You were wrong: I wanted life more than you desired death.
Then, on Friday night, after two days of angst and exhaustion, I woke up gasping for air — my heart racing, the red velvet seats spinning endlessly. My eyelids felt heavy. For a split second I saw Tatyana stretched on the floor, among the rows of seats, her head turned away. Before I could reach out my hand to touch her, an irresistible force sucked at my consciousness and dragged me back down into a pool of blackness.

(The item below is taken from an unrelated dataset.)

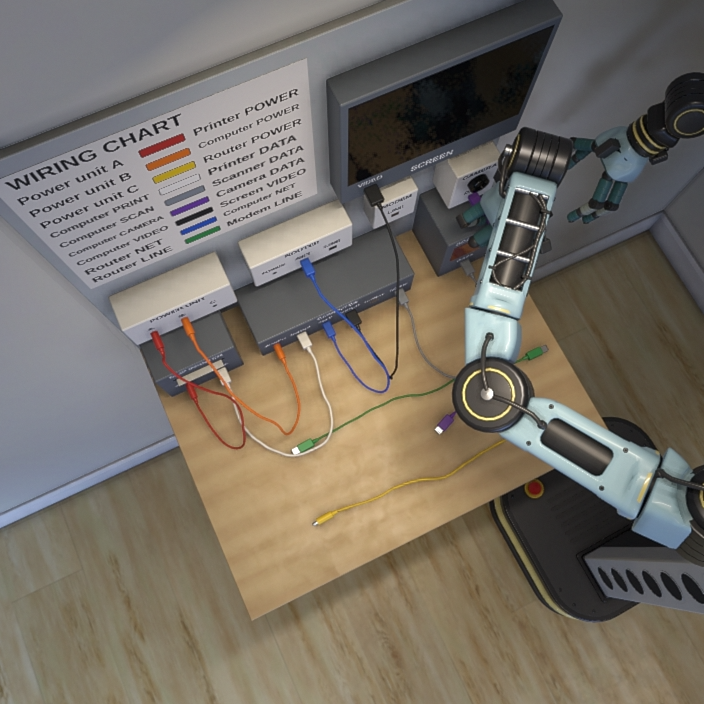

When I woke again I was a different person. Paralysed by a blinding headache, I squinted around, disoriented, searching for Tatyana. It took me a few moments to realise that I was no longer in the theatre. Two men in white gowns were standing nearby, their eyes fixed on a small TV that hung on the wall. A hospital room, I realised, and, before I was able to speak, I was told we were celebrating. The news coverage had just announced that all nine hundred hostages had been freed, unharmed. All the terrorists had been killed. In preparation for their assault, the Russian special forces had pumped a powerful sleeping gas into the theatre, knocking everybody out. A seamless operation, we were told. Now, on the TV screen in my hospital room, I saw family members celebrating outside the Dubrovka theatre, as messages flew in from around the world to congratulate the Russian leadership on their success. The grainy images on the screen showed the armed men and the women in black hijabs scattered among the theatre seats and on the carpeted floors. Their eyes and mouths were wide open, their foreheads adorned with perfect bullet holes.
64
SADNESS. MELANCHOLY. LONGING. Depression. The Russian word toska is rich in meaning. In his annotated translation of Evgeny Onegin, Nabokov warns us that ‘no single English word renders all the shades of toska’.
‘At its deepest and most painful,’ Vladimir Vladimirovich writes, ‘it is a sensation of great spiritual anguish, often without any specific cause. At less morbid levels it is a dull ache of the soul, a longing with nothing to long for, a sick pining, a vague restlessness, mental throes, yearning. ’
Recently I’ve been thinking about toska. About the way our brain detaches itself from whatever is out there, and glides towards a permanent state of longing. I’ve been thinking that our feelings of euphoria, accomplishment, satisfaction — they are all transient sensations, ephemeral states of mind. The only lasting human feeling is toska, the ‘dull ache of the soul’.
Even tragic events that cause unbearable pain become, with time, nothing more than sad memories. Because time goes on, eroding both our joy and our suffering, mercilessly and relentlessly depriving us of the cause of our anguish. Things that we believe serious, meaningful, very important, there will come a time when they will be forgotten or will seem unimportant.